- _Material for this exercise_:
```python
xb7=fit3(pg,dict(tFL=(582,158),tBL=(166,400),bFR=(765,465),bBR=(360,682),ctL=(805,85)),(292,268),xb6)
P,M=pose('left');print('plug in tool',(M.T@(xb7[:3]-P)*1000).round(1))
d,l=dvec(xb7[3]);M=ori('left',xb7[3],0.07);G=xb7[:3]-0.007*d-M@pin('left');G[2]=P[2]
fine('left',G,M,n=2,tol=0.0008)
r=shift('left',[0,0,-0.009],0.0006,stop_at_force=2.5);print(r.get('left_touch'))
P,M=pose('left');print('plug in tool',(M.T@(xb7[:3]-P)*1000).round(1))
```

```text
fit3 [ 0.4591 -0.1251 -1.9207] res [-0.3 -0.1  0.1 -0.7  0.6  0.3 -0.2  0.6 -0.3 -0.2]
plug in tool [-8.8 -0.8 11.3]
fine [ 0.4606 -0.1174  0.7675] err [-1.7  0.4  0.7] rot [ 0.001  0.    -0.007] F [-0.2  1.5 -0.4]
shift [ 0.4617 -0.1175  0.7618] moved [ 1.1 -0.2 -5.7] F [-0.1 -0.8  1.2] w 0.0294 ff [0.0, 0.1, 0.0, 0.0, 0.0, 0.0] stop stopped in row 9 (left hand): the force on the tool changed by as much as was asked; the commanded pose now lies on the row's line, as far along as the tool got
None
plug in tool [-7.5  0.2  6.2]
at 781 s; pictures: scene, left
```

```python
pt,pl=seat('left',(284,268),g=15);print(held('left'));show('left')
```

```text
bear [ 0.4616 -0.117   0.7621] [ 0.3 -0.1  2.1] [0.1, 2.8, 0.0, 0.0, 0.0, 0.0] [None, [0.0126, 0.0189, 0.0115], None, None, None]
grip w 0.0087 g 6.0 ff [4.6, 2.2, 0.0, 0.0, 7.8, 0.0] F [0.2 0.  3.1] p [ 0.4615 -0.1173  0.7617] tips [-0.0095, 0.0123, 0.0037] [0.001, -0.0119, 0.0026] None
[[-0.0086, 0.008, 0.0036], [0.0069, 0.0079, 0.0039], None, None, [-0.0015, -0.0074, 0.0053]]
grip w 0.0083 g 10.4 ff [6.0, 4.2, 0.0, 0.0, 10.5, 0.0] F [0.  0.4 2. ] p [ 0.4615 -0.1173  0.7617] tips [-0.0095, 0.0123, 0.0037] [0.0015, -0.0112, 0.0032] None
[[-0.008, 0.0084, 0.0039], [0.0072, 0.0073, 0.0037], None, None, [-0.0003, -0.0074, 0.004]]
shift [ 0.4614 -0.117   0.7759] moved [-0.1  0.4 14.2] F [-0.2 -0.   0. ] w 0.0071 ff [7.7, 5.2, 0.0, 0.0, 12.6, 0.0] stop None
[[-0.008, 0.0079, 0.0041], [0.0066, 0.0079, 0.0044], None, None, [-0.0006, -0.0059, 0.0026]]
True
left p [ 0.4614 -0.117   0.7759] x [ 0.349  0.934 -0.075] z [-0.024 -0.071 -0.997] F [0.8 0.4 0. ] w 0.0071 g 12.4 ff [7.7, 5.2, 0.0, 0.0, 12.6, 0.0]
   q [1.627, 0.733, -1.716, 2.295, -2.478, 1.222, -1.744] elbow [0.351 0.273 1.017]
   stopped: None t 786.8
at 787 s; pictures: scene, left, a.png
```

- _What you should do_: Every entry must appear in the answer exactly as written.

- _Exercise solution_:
```python
xb7=fit3(pg,dict(tFL=(582,158),tBL=(166,400),bFR=(765,465),bBR=(360,682),ctL=(805,85)),(292,268),xb6)
P,M=pose('left');print('plug in tool',(M.T@(xb7[:3]-P)*1000).round(1))
d,l=dvec(xb7[3]);M=ori('left',xb7[3],0.07);G=xb7[:3]-0.007*d-M@pin('left');G[2]=P[2]
fine('left',G,M,n=2,tol=0.0008)
r=shift('left',[0,0,-0.009],0.0006,stop_at_force=2.5);print(r.get('left_touch'))
P,M=pose('left');print('plug in tool',(M.T@(xb7[:3]-P)*1000).round(1))
```

```text
fit3 [ 0.4591 -0.1251 -1.9207] res [-0.3 -0.1  0.1 -0.7  0.6  0.3 -0.2  0.6 -0.3 -0.2]
plug in tool [-8.8 -0.8 11.3]
fine [ 0.4606 -0.1174  0.7675] err [-1.7  0.4  0.7] rot [ 0.001  0.    -0.007] F [-0.2  1.5 -0.4]
shift [ 0.4617 -0.1175  0.7618] moved [ 1.1 -0.2 -5.7] F [-0.1 -0.8  1.2] w 0.0294 ff [0.0, 0.1, 0.0, 0.0, 0.0, 0.0] stop stopped in row 9 (left hand): the force on the tool changed by as much as was asked; the commanded pose now lies on the row's line, as far along as the tool got
None
plug in tool [-7.5  0.2  6.2]
at 781 s; pictures: scene, left
```

```python
pt,pl=seat('left',(284,268),g=15);print(held('left'));show('left')
```

```text
bear [ 0.4616 -0.117   0.7621] [ 0.3 -0.1  2.1] [0.1, 2.8, 0.0, 0.0, 0.0, 0.0] [None, [0.0126, 0.0189, 0.0115], None, None, None]
grip w 0.0087 g 6.0 ff [4.6, 2.2, 0.0, 0.0, 7.8, 0.0] F [0.2 0.  3.1] p [ 0.4615 -0.1173  0.7617] tips [-0.0095, 0.0123, 0.0037] [0.001, -0.0119, 0.0026] None
[[-0.0086, 0.008, 0.0036], [0.0069, 0.0079, 0.0039], None, None, [-0.0015, -0.0074, 0.0053]]
grip w 0.0083 g 10.4 ff [6.0, 4.2, 0.0, 0.0, 10.5, 0.0] F [0.  0.4 2. ] p [ 0.4615 -0.1173  0.7617] tips [-0.0095, 0.0123, 0.0037] [0.0015, -0.0112, 0.0032] None
[[-0.008, 0.0084, 0.0039], [0.0072, 0.0073, 0.0037], None, None, [-0.0003, -0.0074, 0.004]]
shift [ 0.4614 -0.117   0.7759] moved [-0.1  0.4 14.2] F [-0.2 -0.   0. ] w 0.0071 ff [7.7, 5.2, 0.0, 0.0, 12.6, 0.0] stop None
[[-0.008, 0.0079, 0.0041], [0.0066, 0.0079, 0.0044], None, None, [-0.0006, -0.0059, 0.0026]]
True
left p [ 0.4614 -0.117   0.7759] x [ 0.349  0.934 -0.075] z [-0.024 -0.071 -0.997] F [0.8 0.4 0. ] w 0.0071 g 12.4 ff [7.7, 5.2, 0.0, 0.0, 12.6, 0.0]
   q [1.627, 0.733, -1.716, 2.295, -2.478, 1.222, -1.744] elbow [0.351 0.273 1.017]
   stopped: None t 786.8
at 787 s; pictures: scene, left, a.png
```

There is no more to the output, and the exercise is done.